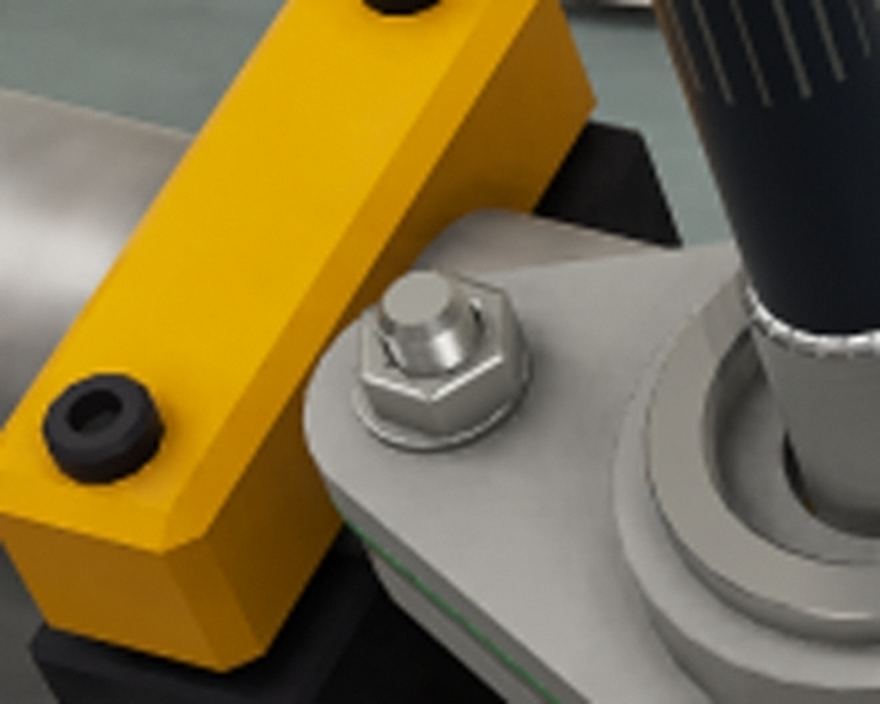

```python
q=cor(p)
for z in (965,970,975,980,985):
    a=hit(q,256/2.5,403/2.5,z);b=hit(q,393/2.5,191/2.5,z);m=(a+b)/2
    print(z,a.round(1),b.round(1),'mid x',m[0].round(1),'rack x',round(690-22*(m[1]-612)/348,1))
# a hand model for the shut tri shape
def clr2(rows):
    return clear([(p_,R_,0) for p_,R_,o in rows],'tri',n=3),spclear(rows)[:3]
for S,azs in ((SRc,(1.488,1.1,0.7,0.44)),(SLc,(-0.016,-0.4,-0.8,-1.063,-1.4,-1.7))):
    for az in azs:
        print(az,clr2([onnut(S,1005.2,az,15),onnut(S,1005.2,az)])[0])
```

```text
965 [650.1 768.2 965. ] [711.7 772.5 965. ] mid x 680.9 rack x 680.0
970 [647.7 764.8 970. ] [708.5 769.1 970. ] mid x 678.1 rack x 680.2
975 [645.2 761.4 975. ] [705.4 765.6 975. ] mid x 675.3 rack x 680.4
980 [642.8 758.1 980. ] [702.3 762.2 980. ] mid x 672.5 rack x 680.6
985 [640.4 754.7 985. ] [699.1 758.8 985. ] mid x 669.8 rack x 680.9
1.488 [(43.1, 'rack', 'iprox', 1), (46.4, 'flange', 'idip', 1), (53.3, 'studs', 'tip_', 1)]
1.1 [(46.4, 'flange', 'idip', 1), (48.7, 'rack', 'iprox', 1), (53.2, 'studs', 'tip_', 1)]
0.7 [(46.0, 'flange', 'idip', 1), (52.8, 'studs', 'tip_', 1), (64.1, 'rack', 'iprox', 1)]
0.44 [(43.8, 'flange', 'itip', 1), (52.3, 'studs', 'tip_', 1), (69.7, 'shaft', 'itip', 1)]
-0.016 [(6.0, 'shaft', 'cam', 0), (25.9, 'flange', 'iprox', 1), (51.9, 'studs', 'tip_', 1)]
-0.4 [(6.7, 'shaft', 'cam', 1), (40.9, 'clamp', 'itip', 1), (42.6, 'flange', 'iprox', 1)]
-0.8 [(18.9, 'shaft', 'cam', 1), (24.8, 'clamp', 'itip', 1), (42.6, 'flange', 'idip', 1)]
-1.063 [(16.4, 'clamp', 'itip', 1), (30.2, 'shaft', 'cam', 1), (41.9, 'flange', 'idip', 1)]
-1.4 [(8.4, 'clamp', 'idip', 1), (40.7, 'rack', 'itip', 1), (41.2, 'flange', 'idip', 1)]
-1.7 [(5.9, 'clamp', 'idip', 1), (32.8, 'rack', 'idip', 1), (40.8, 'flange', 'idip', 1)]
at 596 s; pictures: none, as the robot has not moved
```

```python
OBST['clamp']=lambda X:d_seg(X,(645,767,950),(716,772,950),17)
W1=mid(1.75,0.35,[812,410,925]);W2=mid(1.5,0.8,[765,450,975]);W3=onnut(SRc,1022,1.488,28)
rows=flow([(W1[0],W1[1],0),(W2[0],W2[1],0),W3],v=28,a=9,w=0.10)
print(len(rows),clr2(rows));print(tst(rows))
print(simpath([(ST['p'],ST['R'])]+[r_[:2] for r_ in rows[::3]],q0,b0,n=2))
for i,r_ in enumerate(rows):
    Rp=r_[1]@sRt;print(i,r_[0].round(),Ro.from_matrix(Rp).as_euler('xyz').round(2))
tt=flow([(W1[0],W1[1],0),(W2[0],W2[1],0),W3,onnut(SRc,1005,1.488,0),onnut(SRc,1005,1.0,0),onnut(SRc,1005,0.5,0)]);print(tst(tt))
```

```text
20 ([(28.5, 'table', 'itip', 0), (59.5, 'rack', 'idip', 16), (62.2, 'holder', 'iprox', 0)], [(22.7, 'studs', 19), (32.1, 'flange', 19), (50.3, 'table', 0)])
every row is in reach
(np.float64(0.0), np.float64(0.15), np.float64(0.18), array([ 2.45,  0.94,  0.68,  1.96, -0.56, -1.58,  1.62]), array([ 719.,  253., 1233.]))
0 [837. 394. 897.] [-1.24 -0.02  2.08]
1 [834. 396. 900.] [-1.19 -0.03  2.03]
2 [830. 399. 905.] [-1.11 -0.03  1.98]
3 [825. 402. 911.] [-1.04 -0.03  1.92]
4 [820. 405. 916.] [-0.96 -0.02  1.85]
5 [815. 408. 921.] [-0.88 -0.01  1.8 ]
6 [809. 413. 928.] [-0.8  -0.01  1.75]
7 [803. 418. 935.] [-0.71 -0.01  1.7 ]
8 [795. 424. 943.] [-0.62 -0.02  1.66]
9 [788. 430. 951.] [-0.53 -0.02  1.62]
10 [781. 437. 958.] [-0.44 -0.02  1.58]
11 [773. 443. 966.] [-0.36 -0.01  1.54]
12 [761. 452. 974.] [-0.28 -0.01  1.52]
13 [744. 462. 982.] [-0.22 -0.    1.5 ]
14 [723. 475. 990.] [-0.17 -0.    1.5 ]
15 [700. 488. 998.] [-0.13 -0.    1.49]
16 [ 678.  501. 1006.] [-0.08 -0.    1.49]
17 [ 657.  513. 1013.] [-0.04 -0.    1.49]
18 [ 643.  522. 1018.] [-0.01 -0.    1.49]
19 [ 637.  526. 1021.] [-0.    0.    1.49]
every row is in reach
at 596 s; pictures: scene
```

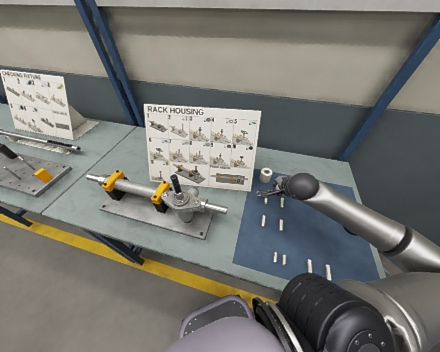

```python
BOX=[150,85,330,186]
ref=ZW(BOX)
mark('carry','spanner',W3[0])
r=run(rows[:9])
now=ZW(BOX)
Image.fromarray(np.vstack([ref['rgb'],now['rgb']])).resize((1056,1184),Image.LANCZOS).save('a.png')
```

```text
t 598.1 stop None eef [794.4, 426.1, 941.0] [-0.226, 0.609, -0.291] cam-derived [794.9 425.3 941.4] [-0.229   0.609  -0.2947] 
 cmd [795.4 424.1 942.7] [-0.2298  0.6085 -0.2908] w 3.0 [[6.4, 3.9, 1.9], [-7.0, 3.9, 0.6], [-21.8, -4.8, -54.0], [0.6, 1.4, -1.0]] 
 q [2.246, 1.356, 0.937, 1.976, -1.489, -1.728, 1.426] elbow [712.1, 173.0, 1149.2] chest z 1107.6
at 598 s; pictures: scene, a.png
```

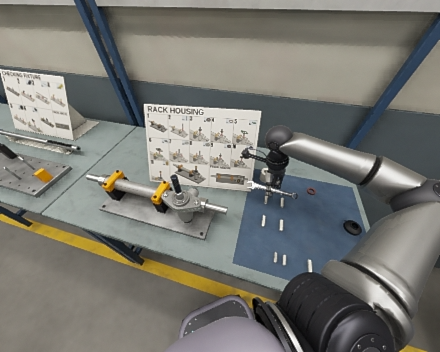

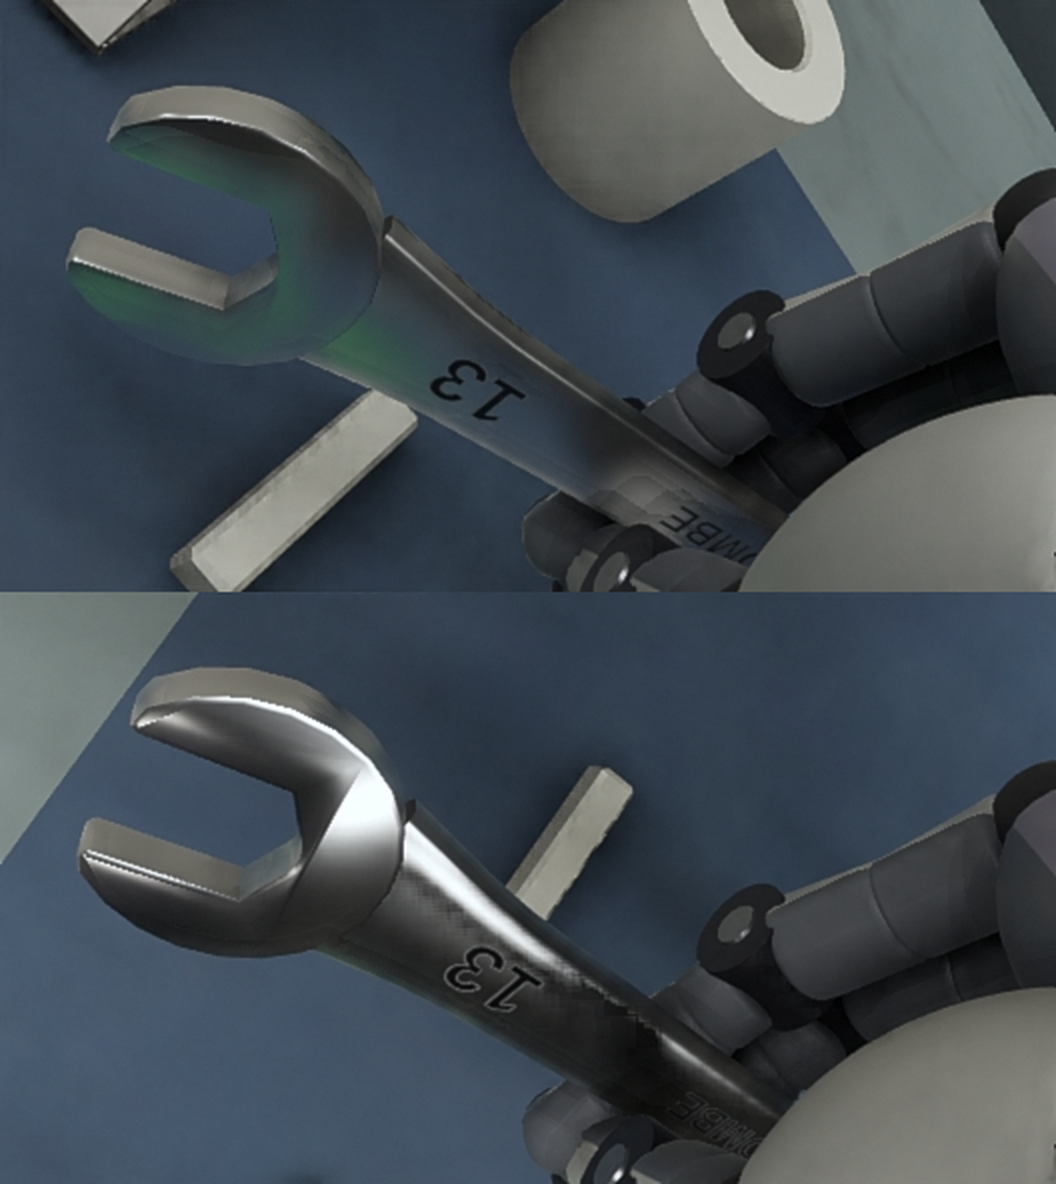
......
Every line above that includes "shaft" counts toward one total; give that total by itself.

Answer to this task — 5